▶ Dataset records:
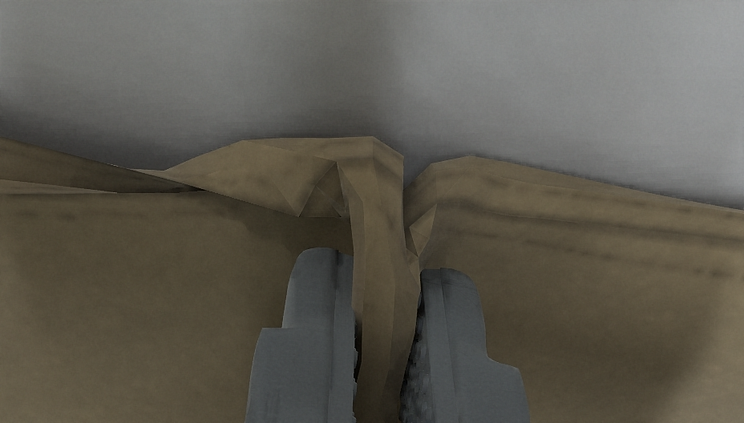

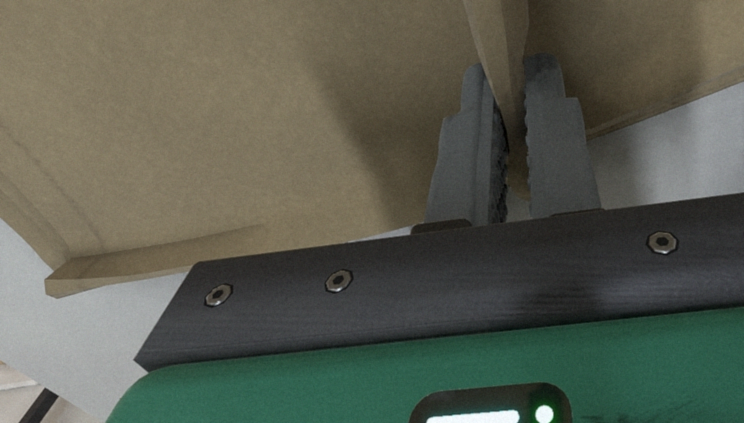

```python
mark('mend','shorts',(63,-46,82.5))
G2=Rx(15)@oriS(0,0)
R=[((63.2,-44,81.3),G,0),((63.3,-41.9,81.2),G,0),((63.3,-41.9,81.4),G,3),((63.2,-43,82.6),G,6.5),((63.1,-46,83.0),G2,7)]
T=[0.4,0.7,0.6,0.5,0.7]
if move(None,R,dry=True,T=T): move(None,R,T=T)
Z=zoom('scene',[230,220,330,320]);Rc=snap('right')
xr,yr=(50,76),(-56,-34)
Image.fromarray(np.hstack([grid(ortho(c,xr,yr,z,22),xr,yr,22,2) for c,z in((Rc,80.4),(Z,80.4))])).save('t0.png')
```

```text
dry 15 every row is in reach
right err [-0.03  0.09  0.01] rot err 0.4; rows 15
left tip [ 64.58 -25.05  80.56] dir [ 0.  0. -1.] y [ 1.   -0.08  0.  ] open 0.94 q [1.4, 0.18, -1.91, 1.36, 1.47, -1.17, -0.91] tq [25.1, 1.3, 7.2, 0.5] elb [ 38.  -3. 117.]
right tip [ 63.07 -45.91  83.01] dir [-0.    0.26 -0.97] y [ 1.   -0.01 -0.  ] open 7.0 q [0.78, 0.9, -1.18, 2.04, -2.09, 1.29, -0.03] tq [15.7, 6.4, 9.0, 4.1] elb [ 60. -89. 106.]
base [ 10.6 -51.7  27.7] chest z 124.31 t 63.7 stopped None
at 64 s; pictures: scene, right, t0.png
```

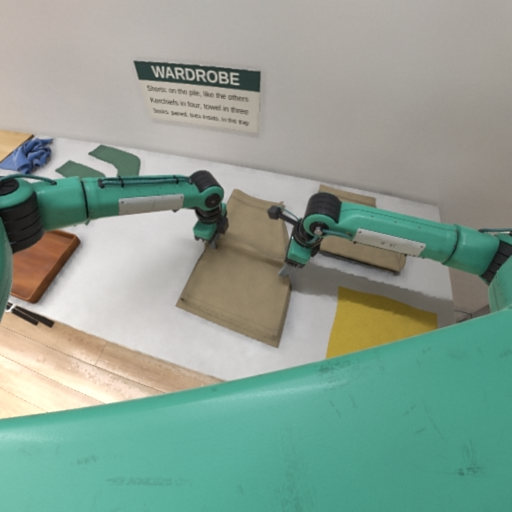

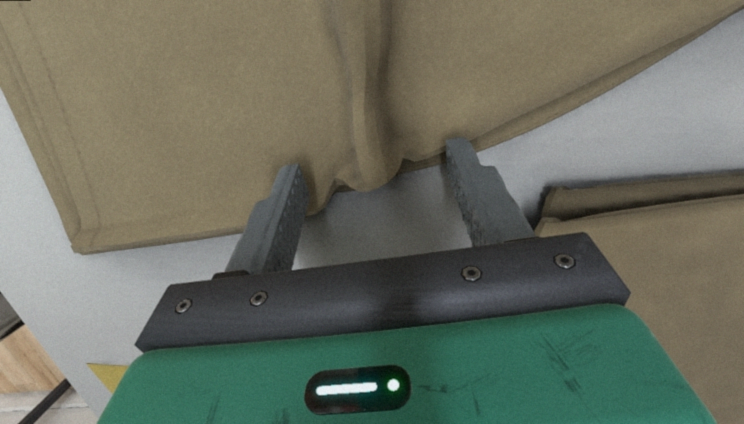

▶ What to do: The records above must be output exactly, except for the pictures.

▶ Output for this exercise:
```python
mark('mend','shorts',(63,-46,82.5))
G2=Rx(15)@oriS(0,0)
R=[((63.2,-44,81.3),G,0),((63.3,-41.9,81.2),G,0),((63.3,-41.9,81.4),G,3),((63.2,-43,82.6),G,6.5),((63.1,-46,83.0),G2,7)]
T=[0.4,0.7,0.6,0.5,0.7]
if move(None,R,dry=True,T=T): move(None,R,T=T)
Z=zoom('scene',[230,220,330,320]);Rc=snap('right')
xr,yr=(50,76),(-56,-34)
Image.fromarray(np.hstack([grid(ortho(c,xr,yr,z,22),xr,yr,22,2) for c,z in((Rc,80.4),(Z,80.4))])).save('t0.png')
```

```text
dry 15 every row is in reach
right err [-0.03  0.09  0.01] rot err 0.4; rows 15
left tip [ 64.58 -25.05  80.56] dir [ 0.  0. -1.] y [ 1.   -0.08  0.  ] open 0.94 q [1.4, 0.18, -1.91, 1.36, 1.47, -1.17, -0.91] tq [25.1, 1.3, 7.2, 0.5] elb [ 38.  -3. 117.]
right tip [ 63.07 -45.91  83.01] dir [-0.    0.26 -0.97] y [ 1.   -0.01 -0.  ] open 7.0 q [0.78, 0.9, -1.18, 2.04, -2.09, 1.29, -0.03] tq [15.7, 6.4, 9.0, 4.1] elb [ 60. -89. 106.]
base [ 10.6 -51.7  27.7] chest z 124.31 t 63.7 stopped None
at 64 s; pictures: scene, right, t0.png
```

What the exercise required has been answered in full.